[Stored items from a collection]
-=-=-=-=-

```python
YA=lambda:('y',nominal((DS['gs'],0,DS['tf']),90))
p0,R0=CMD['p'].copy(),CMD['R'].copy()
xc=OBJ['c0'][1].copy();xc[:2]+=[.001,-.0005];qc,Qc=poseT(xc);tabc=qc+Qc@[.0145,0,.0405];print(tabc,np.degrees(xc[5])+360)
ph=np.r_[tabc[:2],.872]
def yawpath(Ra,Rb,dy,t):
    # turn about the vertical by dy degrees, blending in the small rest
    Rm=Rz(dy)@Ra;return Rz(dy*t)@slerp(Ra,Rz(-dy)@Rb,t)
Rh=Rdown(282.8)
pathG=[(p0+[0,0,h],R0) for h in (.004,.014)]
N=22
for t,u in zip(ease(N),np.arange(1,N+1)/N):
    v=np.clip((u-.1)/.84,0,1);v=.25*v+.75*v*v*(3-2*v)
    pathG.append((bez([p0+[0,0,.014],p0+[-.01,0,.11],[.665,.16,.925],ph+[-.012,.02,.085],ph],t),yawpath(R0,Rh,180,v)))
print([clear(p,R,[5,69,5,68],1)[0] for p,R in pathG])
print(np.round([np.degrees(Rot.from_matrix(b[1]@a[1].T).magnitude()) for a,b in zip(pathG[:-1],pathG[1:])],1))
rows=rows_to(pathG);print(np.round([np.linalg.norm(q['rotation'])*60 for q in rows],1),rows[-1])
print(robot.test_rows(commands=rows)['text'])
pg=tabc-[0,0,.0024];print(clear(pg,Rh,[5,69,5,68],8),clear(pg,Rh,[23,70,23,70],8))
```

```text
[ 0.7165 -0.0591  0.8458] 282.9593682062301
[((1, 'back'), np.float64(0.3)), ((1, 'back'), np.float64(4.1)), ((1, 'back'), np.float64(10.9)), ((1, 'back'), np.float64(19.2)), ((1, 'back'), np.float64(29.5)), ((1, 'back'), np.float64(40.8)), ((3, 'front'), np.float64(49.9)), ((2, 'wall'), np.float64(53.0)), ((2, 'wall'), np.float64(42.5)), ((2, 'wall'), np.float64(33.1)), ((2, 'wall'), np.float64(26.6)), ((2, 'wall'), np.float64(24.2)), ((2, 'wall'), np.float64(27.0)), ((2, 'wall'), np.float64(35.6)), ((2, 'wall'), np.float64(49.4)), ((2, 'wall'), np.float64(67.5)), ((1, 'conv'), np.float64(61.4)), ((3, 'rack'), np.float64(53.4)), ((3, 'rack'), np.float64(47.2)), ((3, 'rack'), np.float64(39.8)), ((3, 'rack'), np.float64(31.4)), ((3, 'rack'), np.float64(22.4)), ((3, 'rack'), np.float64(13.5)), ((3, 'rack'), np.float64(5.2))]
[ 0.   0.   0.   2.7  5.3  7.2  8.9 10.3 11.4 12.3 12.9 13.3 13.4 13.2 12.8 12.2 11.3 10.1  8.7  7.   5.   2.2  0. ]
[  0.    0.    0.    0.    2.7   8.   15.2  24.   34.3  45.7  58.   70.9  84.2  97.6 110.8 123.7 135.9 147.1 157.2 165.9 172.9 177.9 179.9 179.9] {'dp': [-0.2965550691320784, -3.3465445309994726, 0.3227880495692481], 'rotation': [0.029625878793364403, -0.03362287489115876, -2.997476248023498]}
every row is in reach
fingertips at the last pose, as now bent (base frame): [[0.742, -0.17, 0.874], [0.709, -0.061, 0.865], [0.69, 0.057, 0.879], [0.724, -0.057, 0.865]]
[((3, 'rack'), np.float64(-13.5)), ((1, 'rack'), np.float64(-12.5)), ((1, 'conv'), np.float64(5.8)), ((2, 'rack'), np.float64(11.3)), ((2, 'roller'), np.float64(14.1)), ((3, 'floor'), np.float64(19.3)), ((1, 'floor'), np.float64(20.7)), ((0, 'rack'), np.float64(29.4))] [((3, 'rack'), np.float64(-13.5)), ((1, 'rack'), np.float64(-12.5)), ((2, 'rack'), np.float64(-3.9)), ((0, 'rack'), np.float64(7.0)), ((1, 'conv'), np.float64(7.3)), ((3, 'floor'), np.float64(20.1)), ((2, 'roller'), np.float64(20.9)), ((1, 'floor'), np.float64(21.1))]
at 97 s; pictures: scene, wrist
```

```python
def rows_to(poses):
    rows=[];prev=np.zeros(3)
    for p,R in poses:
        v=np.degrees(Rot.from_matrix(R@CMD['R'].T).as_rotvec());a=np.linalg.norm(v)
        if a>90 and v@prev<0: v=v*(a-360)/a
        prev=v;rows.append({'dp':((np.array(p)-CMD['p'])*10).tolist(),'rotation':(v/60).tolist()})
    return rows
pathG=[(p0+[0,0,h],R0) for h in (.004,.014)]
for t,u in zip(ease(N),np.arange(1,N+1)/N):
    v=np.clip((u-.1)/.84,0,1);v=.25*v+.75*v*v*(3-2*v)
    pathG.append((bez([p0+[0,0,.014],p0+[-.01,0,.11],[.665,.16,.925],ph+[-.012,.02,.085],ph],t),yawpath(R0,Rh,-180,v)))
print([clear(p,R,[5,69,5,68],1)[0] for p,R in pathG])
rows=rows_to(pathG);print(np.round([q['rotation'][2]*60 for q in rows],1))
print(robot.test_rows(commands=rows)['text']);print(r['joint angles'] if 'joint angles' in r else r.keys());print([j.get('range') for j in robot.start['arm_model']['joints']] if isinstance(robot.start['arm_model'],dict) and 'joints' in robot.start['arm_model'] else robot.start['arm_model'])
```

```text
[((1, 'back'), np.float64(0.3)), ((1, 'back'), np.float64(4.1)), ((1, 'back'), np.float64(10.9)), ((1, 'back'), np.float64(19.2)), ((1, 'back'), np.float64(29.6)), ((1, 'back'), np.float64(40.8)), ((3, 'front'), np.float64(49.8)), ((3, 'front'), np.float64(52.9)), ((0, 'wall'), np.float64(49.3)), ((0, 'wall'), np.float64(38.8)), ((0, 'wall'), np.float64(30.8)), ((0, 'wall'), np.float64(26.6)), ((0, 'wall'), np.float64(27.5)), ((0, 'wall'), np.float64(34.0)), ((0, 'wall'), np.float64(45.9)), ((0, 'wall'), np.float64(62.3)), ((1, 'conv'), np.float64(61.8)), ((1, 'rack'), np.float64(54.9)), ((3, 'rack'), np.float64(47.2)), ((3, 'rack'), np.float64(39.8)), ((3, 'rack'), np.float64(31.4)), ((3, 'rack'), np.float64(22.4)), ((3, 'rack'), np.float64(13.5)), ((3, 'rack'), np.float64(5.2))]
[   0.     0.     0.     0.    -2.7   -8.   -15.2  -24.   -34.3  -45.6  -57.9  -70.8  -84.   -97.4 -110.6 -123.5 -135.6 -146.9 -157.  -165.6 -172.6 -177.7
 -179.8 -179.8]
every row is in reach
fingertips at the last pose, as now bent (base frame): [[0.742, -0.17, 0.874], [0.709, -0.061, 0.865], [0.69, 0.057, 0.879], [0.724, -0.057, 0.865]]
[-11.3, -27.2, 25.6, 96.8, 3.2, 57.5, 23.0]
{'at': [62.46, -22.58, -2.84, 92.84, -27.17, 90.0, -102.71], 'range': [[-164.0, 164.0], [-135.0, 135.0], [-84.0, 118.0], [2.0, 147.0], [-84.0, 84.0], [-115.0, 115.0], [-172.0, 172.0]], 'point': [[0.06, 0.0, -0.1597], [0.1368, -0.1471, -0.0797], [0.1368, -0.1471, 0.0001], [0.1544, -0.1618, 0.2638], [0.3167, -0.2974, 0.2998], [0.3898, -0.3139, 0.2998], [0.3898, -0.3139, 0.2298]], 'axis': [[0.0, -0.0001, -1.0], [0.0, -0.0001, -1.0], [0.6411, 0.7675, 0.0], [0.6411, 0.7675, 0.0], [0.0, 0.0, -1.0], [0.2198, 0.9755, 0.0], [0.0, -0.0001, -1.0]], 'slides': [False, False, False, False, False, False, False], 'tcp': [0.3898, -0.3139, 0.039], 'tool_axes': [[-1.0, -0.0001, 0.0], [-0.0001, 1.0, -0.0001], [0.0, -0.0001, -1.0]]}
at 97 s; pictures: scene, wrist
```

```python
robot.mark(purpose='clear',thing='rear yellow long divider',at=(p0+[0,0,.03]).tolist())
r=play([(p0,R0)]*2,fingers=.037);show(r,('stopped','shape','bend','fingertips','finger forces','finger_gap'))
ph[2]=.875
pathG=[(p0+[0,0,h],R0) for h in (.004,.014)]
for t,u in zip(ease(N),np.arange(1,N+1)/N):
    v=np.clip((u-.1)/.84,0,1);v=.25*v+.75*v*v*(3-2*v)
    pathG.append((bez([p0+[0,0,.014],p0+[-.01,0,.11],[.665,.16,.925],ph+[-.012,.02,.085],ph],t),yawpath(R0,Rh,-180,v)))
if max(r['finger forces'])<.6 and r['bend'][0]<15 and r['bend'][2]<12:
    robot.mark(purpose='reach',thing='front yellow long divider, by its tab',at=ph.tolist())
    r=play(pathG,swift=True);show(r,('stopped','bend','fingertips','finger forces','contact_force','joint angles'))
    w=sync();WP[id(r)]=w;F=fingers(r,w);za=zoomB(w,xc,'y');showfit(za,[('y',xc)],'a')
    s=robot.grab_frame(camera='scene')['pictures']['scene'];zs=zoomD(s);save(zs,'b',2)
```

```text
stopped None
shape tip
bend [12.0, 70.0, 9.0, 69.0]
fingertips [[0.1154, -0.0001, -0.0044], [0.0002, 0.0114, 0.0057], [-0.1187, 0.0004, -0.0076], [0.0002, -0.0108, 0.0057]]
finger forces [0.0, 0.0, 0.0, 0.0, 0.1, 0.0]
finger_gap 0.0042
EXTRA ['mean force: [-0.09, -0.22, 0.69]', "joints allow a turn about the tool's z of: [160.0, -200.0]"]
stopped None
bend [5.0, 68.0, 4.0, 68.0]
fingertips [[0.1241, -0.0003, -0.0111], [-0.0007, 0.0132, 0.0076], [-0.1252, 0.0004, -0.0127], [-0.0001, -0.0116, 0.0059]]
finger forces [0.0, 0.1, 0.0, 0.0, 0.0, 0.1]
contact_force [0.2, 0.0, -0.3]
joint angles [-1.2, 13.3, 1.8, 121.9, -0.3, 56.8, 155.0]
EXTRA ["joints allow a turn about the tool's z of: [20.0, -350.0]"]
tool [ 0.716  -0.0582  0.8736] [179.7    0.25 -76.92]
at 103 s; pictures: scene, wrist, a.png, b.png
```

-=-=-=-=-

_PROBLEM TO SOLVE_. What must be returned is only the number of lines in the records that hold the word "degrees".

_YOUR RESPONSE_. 4